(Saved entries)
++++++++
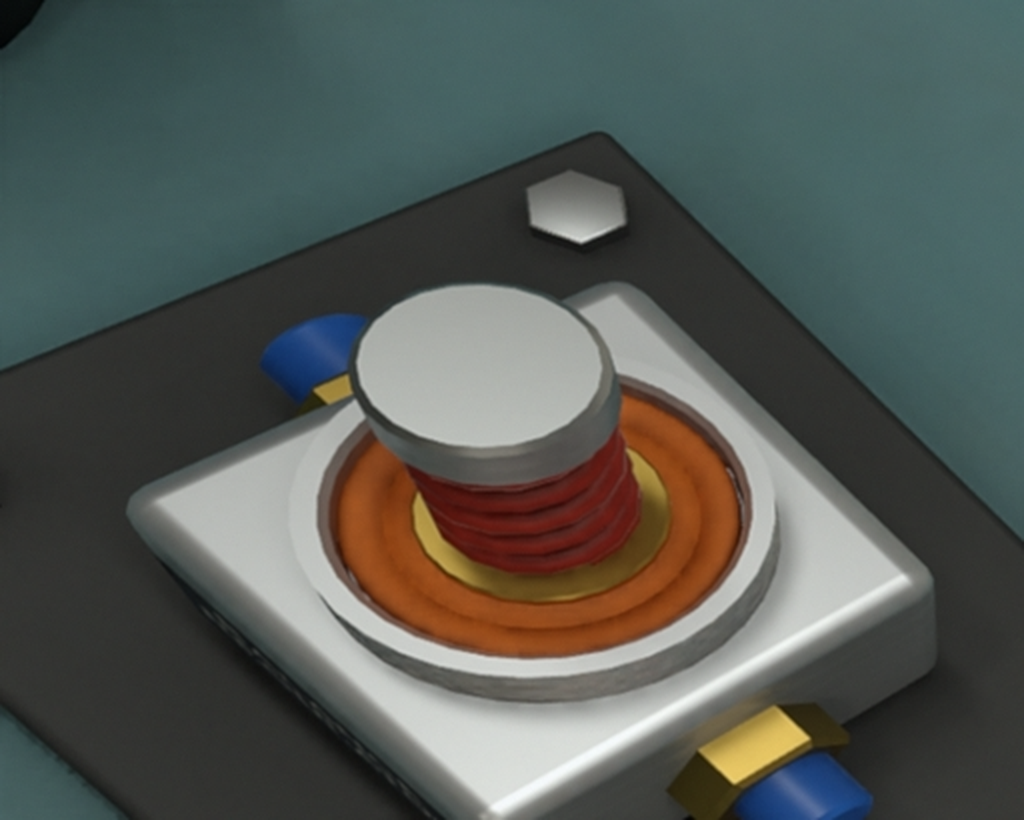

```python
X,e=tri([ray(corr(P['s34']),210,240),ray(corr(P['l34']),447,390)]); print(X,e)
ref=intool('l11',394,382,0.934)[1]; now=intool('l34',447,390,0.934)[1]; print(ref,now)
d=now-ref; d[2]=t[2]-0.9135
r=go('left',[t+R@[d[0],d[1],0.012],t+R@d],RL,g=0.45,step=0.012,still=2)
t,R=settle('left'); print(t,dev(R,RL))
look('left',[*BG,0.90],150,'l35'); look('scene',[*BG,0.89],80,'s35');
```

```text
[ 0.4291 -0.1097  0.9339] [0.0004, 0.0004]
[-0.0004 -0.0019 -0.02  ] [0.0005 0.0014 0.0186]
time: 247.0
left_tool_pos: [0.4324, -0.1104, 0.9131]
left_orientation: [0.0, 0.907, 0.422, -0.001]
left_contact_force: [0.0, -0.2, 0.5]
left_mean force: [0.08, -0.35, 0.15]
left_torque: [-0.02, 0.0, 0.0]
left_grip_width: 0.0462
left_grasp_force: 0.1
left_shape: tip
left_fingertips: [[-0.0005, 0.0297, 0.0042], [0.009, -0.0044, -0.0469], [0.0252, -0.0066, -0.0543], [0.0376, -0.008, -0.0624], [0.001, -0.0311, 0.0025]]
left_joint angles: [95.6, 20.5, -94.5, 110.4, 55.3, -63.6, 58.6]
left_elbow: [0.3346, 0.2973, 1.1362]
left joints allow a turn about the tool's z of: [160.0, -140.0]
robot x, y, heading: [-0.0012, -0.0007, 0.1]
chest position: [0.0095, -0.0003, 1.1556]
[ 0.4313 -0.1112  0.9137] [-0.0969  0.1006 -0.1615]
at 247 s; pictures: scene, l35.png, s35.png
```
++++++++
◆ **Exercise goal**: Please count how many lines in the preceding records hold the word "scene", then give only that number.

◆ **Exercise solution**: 2